Photo de presse de la Kriegsmarine, Alerte en haute mer 26.2.1940

Dimensions environ 13 x 18 cm, avec inscription au verso. État d'usage.
340241
20,00

Photo de presse de la Kriegsmarine, Alerte en haute mer 26.2.1940

Cette photographie de presse de la Kriegsmarine datée du 26 février 1940, intitulée “Alarm auf hoher See” (Alerte en haute mer), documente un moment significatif durant la première phase des opérations navales de la Seconde Guerre mondiale. De telles photographies constituaient des éléments essentiels de la propagande de guerre allemande, servant à la fois à documenter les opérations militaires et à influencer l'opinion publique en Allemagne et à l'étranger.

La Kriegsmarine, désignation officielle de la marine allemande de 1935 à 1945, maintenait une vaste division de propagande qui travaillait en étroite collaboration avec l'Oberkommando der Wehrmacht (OKW) et le ministère du Reich à l'Éducation du peuple et à la Propagande dirigé par Joseph Goebbels. Des correspondants de guerre et des photographes navals spécialement formés accompagnaient les équipages de navires dans leurs missions pour produire des images authentiques destinées au front intérieur et à la presse internationale.

Le moment de cette photographie, février 1940, se situe dans une phase critique de la guerre navale. Après le déclenchement de la guerre en septembre 1939, la Kriegsmarine était engagée dans des opérations intensives dans l'Atlantique et la mer du Nord. Les premiers mois de 1940 furent marqués par des opérations de sous-marins, la guerre commerciale contre les lignes d'approvisionnement alliées et les préparatifs de l'opération Weserübung, l'invasion de la Norvège et du Danemark en avril 1940.

Le sujet “Alerte en haute mer” fait référence à l'état d'alerte constant des unités navales allemandes. Une alerte pouvait avoir diverses causes : repérage de navires de guerre ennemis, de sous-marins, d'avions ou de navires marchands. Les équipages devaient être capables de rejoindre leurs postes de combat en quelques minutes à tout moment. Cette dramatisation était délibérément mise en scène dans les photographies de presse pour souligner la vigilance et la préparation des marins allemands.

Techniquement, cet objet représente un format typique de l'époque : 13 x 18 cm était un format standard pour les photographies de presse, bien adapté à la reproduction dans les journaux et magazines. L'annotation au verso est caractéristique des photographies de guerre officielles et contenait généralement des informations telles que la date, la légende, le numéro de censure et parfois le nom du photographe ou de l'agence de distribution.

Le reportage de guerre de la Kriegsmarine suivait des directives strictes. Toutes les photographies devaient être examinées par la censure avant d'être autorisées à la publication. Les informations stratégiquement sensibles telles que les emplacements précis, les types de navires ou les détails techniques étaient souvent retouchés ou supprimés des légendes. Les compagnies de propagande (Propaganda-Kompanien ou PK) étaient directement affectées aux unités militaires et produisaient du matériel servant à la fois des objectifs documentaires et propagandistes.

Pour la recherche historique, ces photographies de presse sont d'une valeur considérable. Elles fournissent des aperçus de la vie quotidienne dans la Kriegsmarine, de l'équipement, des uniformes et des conditions de vie à bord des navires. En même temps, elles doivent être analysées de manière critique en tant que matériel de propagande, car elles présentent une représentation soigneusement sélectionnée de la réalité.

La distribution de ces photographies s'effectuait par divers canaux : l'agence de presse officielle Deutsches Nachrichtenbüro (DNB), directement aux rédactions de journaux, aux organes de presse alliés et neutres à l'étranger, ainsi qu'aux collections d'archives. Beaucoup de ces photographies furent publiées dans des magazines tels que “Berliner Illustrirten Zeitung”, “Signal” ou dans des publications navales spécialisées.

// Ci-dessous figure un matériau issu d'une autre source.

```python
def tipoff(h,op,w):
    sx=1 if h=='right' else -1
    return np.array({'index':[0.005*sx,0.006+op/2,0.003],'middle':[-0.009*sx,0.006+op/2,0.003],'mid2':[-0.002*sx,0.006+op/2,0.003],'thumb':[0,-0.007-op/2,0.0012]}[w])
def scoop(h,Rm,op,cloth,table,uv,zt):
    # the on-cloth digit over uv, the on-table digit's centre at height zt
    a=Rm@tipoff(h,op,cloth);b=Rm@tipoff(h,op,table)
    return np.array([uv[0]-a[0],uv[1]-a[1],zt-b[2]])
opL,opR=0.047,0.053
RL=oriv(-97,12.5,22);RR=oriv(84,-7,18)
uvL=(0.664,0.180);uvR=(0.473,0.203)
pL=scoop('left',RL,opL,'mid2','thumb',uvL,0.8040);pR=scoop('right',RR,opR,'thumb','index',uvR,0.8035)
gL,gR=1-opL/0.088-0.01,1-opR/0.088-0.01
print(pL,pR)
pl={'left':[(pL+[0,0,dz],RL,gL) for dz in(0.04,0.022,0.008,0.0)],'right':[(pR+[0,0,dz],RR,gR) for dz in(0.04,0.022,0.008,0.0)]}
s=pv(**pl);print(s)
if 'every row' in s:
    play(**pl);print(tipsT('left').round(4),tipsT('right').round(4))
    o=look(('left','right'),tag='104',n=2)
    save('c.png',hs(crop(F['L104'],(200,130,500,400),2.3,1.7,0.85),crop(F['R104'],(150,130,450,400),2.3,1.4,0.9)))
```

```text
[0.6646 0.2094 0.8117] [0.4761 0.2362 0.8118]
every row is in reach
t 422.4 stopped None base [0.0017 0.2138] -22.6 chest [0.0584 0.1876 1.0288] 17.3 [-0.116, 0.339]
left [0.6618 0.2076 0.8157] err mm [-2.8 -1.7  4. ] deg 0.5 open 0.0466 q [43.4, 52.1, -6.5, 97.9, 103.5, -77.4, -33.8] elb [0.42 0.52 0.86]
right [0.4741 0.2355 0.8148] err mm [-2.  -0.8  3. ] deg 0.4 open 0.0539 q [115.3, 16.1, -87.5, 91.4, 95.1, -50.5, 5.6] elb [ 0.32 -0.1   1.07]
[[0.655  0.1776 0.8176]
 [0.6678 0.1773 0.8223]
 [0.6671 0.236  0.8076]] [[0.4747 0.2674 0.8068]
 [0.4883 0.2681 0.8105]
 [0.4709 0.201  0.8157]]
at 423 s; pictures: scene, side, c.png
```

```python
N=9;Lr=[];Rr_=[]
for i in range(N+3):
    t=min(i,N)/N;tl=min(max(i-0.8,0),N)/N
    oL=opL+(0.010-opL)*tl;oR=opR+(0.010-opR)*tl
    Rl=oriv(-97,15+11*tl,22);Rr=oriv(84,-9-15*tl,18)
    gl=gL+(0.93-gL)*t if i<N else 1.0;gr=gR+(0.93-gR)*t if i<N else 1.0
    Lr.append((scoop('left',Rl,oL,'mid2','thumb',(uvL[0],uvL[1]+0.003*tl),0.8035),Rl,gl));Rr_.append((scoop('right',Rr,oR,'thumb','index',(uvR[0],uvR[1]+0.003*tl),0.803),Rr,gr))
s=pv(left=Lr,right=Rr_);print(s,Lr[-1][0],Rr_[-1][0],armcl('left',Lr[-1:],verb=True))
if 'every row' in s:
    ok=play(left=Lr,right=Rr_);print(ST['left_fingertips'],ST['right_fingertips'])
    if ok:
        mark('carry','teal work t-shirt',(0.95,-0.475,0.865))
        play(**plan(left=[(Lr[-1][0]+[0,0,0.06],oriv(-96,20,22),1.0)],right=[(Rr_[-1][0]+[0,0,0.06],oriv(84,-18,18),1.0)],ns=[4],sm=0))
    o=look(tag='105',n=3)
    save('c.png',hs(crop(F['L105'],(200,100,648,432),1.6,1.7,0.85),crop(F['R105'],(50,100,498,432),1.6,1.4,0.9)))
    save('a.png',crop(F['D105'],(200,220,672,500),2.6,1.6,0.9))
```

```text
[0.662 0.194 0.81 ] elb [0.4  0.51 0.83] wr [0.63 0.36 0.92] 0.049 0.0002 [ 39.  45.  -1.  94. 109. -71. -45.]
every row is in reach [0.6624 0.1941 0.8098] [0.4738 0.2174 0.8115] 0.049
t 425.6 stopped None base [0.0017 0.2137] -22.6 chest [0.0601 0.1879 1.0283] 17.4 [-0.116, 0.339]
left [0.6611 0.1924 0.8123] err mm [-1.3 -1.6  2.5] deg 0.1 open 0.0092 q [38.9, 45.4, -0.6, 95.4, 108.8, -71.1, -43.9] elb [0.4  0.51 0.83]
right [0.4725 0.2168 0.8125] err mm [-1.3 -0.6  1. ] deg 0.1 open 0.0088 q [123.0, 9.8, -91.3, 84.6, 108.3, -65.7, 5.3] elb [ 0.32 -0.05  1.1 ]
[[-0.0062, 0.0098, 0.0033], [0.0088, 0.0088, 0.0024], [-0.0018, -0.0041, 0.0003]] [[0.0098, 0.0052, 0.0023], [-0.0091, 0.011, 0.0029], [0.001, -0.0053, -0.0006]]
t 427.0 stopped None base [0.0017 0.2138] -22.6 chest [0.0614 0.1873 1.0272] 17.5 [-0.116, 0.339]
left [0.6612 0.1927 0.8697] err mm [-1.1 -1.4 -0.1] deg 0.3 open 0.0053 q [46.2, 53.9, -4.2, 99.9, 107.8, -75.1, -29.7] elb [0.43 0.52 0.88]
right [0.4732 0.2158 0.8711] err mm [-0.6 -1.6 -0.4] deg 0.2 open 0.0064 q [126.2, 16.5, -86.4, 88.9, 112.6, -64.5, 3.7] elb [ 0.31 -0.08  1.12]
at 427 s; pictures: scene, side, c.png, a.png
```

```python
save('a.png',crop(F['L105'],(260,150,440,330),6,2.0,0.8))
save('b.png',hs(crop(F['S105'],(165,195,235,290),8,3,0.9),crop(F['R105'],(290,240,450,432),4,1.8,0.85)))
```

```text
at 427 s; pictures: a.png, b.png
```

L'état usagé de cet exemplaire suggère qu'il fut effectivement utilisé par une rédaction ou une agence. Les plis, tampons ou annotations sont des signes d'usure typiques des photographies de travail dans les opérations de presse des années 1940.

Après la guerre, beaucoup de ces photographies de presse furent confisquées par les Alliés et transférées vers des archives comme les National Archives à Washington ou le Bundesarchiv à Coblence. Aujourd'hui, elles constituent des sources importantes pour l'histoire militaire et navale ainsi que pour la recherche sur la propagande nazie. Les collectionneurs et musées préservent de tels documents comme témoignages d'une époque sombre de l'histoire allemande.